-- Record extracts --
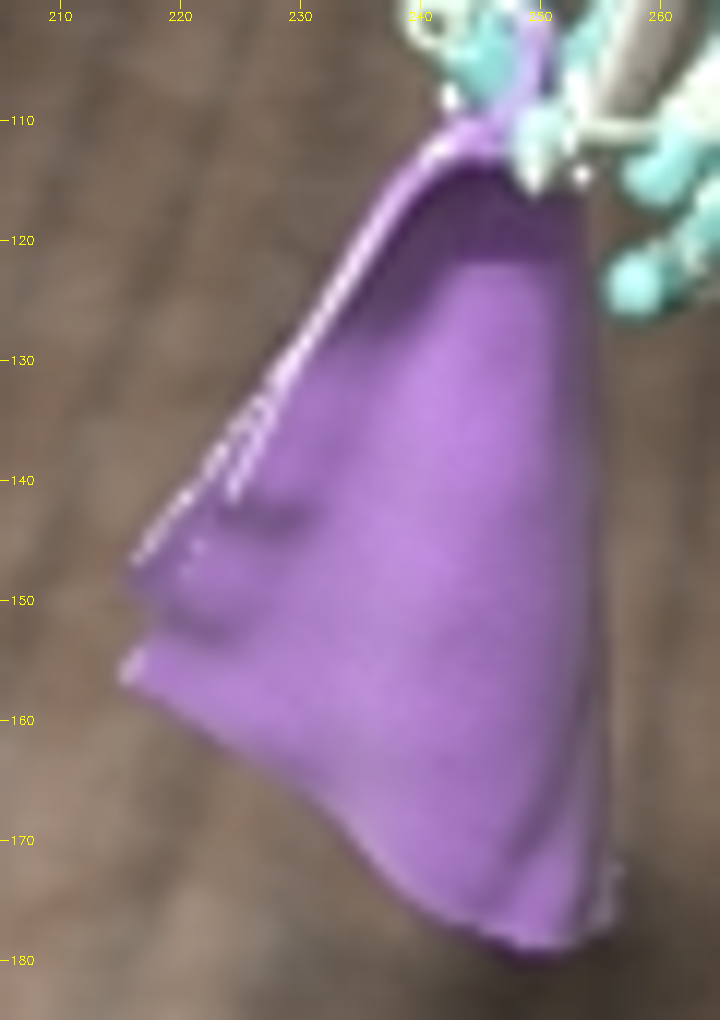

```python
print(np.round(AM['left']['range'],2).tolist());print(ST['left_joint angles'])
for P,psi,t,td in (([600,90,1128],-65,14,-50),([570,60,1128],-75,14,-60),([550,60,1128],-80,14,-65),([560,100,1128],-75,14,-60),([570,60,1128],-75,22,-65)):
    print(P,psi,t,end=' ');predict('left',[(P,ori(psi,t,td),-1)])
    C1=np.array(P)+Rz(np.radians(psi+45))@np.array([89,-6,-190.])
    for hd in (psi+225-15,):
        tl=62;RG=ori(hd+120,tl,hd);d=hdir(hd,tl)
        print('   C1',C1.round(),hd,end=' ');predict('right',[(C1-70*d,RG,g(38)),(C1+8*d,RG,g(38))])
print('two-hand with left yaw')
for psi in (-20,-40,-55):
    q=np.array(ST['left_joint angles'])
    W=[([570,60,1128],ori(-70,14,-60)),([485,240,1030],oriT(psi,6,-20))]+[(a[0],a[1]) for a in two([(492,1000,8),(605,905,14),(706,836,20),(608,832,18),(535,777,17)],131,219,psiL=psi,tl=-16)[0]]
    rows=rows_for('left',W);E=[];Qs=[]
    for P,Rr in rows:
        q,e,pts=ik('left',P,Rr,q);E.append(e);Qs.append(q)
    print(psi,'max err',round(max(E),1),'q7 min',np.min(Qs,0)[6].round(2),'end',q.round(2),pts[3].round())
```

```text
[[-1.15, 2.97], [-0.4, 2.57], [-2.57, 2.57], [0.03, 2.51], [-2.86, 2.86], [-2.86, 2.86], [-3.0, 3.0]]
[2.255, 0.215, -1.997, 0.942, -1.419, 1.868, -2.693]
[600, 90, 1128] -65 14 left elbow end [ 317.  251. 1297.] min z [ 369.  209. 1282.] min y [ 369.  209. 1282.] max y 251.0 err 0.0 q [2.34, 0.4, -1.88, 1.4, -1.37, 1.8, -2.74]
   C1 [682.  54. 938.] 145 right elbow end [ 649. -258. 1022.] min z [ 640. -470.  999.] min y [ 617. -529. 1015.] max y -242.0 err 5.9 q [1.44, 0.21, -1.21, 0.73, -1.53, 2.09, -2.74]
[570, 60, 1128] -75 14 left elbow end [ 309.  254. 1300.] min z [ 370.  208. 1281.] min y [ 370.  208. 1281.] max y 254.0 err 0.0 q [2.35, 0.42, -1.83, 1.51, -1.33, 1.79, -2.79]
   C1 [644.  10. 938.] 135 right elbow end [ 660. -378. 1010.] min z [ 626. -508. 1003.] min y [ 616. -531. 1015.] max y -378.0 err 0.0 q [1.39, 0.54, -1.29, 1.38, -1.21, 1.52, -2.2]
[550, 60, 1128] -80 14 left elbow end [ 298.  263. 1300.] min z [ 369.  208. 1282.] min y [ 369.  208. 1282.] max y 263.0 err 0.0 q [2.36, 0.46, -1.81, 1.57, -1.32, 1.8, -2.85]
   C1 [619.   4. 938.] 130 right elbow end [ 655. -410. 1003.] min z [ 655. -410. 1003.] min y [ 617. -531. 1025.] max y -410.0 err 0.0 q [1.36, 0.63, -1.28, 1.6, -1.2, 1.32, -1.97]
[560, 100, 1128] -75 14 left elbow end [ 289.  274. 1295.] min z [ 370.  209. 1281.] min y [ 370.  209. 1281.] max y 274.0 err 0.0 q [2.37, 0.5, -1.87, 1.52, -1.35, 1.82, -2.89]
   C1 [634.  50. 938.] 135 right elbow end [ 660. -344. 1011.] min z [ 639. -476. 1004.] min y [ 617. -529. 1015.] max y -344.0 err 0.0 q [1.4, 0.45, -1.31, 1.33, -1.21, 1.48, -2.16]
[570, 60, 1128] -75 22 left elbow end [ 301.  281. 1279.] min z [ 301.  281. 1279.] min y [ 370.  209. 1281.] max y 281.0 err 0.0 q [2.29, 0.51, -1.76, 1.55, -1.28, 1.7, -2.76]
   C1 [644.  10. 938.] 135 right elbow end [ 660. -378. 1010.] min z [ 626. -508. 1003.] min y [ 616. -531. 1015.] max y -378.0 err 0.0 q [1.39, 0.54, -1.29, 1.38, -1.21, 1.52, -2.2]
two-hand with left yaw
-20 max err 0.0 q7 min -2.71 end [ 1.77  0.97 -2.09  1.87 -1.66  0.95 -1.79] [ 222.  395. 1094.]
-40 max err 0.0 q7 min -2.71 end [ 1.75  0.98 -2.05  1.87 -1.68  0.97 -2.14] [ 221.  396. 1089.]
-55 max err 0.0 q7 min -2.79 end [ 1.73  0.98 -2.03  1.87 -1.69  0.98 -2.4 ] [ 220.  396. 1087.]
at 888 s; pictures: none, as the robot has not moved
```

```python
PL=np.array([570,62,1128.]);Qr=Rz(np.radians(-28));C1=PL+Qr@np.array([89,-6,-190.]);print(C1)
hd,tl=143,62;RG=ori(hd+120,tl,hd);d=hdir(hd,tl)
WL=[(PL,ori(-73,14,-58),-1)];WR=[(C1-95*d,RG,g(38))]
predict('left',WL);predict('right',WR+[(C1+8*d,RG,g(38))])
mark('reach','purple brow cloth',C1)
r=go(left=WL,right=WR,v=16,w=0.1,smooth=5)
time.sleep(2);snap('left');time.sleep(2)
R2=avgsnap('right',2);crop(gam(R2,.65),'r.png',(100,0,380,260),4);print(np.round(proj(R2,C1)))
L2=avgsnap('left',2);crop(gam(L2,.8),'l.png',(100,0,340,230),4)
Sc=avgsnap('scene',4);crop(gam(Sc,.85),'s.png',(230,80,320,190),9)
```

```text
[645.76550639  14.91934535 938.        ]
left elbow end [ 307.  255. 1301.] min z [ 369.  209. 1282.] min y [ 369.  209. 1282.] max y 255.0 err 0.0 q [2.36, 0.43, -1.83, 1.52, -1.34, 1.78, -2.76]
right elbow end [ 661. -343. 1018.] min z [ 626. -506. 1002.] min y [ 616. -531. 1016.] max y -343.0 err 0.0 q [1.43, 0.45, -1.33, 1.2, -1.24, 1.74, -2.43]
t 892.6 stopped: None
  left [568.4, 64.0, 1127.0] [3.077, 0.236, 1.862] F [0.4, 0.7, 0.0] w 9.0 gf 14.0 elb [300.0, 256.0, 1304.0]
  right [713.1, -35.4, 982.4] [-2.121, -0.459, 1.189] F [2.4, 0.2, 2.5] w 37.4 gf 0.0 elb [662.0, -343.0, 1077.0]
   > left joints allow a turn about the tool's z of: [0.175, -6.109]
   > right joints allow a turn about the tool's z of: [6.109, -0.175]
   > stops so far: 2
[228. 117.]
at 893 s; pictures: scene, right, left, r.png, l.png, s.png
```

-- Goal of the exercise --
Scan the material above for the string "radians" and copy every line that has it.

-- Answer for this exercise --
    C1=np.array(P)+Rz(np.radians(psi+45))@np.array([89,-6,-190.])
PL=np.array([570,62,1128.]);Qr=Rz(np.radians(-28));C1=PL+Qr@np.array([89,-6,-190.]);print(C1)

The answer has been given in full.